- Country: United Kingdom
- Language: English
- Genre: Historical short story

Publication
- Publisher: Sunday Mirror
- Media type: Print (newspaper)
- Publication date: 1966
- Series: Horatio Hornblower

= The Last Encounter =

"The Last Encounter" is a short story by C. S. Forester which provides the final chapter in the life of his fictional naval hero Horatio Hornblower. It first appeared in the 8 May 1966 Sunday Mirror. The following year it was published together with the unfinished novel Hornblower and the Crisis and another short story, "Hornblower and the Widow McCool".

==Plot summary==
In 1848, Hornblower, now 72, is enjoying a comfortable retirement on his country estate at Smallbridge, Kent. Recently promoted to the well-paid but honorary rank of Admiral of the Fleet, he reflects that life as a country gentleman is pleasant and secure but dull. Hornblower remains married to Lady Barbara, and his sailor-servant Brown still attends him, although now as a butler. The fear of financial insecurity that has haunted Hornblower throughout his career is now lifted and he is now able to consider further subsidising his son Richard's expenses as a colonel in the Guards.

Late one stormy night, a well-dressed Frenchman, claiming to be Napoleon, arrives at the front door of Hornblower's mansion. Perceived by Hornblower as speaking a mix of sanity and nonsense, the visitor had been travelling by rail to Dover to take ship for France. However a landslip has delayed the train near Smallbridge Park, and he is urgently seeking assistance to complete his journey. Barbara is favourably impressed with the man's charming manners and persuades her husband to provide a carriage, although Hornblower remains convinced that the Frenchman is a lunatic.

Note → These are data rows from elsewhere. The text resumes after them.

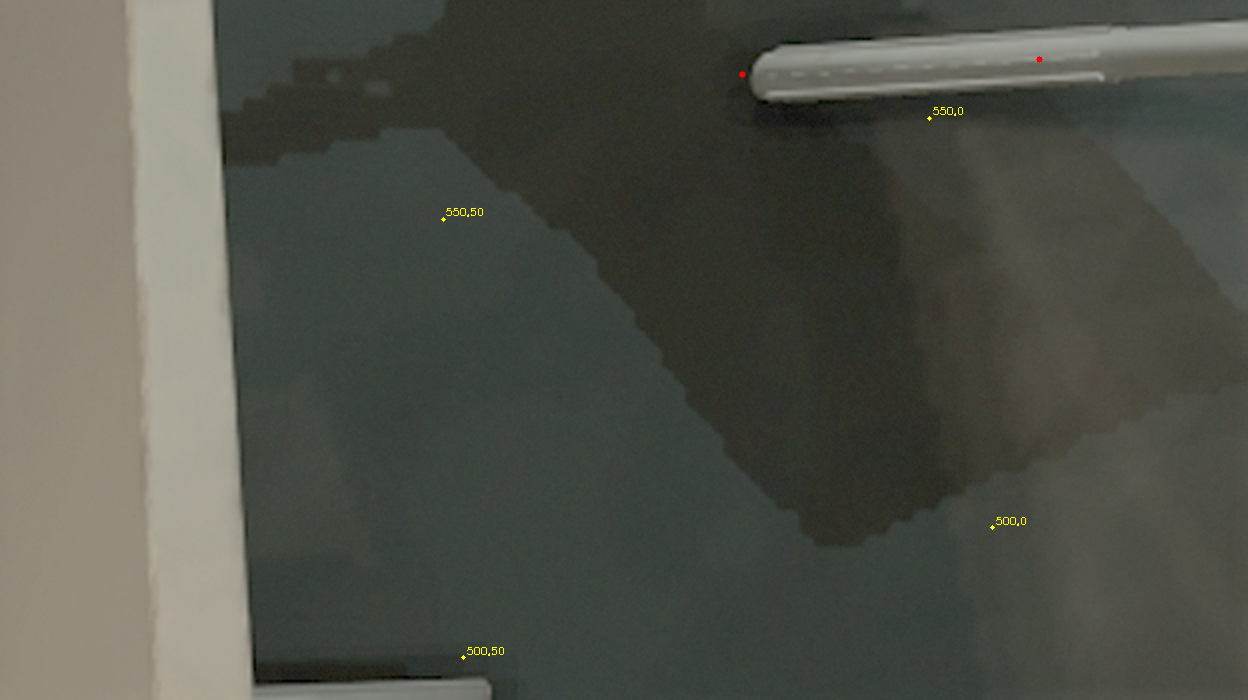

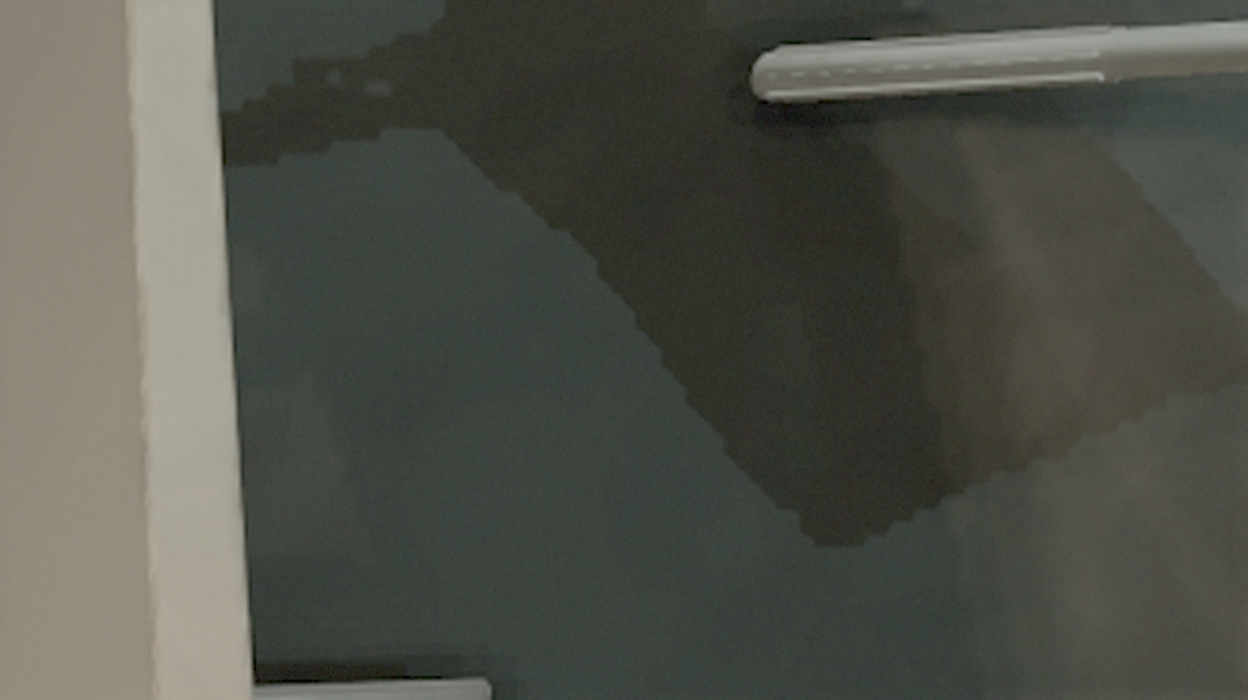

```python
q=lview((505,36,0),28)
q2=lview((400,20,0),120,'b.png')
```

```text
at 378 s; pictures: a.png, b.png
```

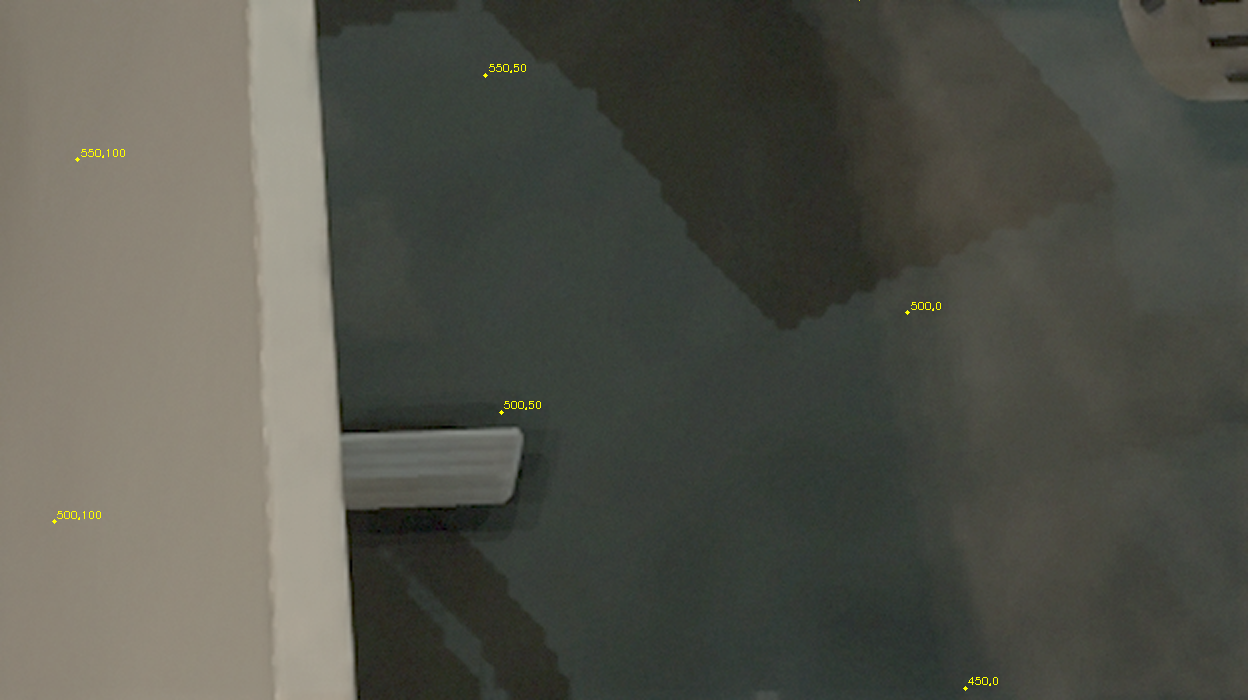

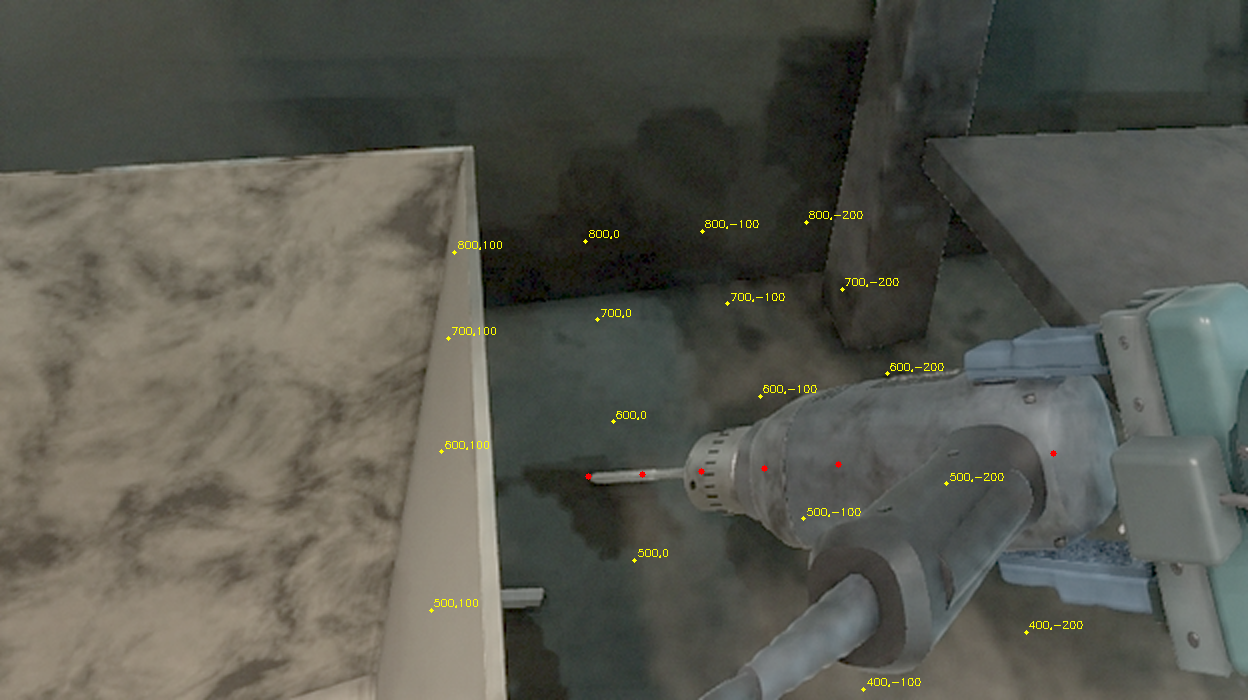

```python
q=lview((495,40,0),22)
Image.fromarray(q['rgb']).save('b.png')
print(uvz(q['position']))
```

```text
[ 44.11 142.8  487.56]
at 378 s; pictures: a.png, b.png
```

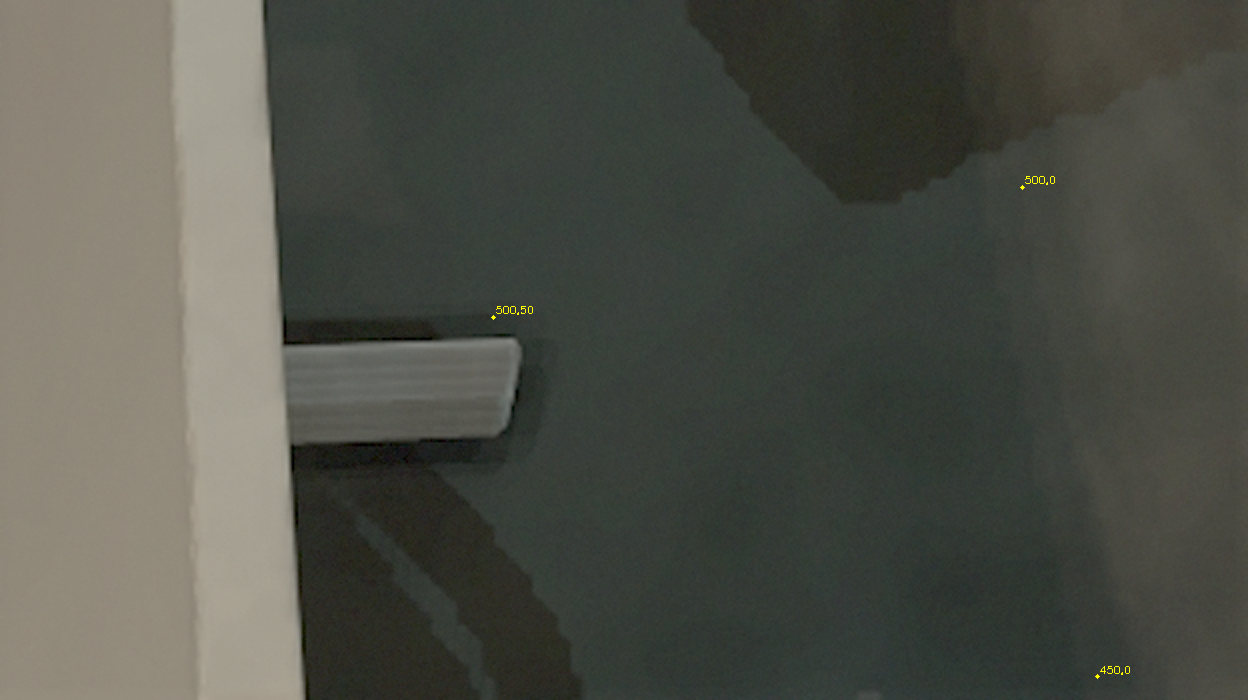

A month later, the Hornblowers learn that the man is Prince Louis Napoleon Bonaparte, nephew of Napoleon I, and the future Emperor Napoleon III. He was on his way to Paris to contest the office of President of France. After winning the election, the Prince-President confers on Hornblower the insignia of a Chevalier of the Legion of Honour and sends a sapphire to Barbara in gratitude for their timely aid.

==Publication==
John Forester (son of C. S. Forester) recorded meeting with his father, then resident in Berkeley, California, on 7 August 1964. C. S. Forester confided that he had written the concluding Hornblower story but that it was under secure storage: "locked in my publisher's vault as a legacy to my wife and sons". John Forester confirmed that this was "The Last Encounter", subsequently published in May 1966 following his father's death the previous month.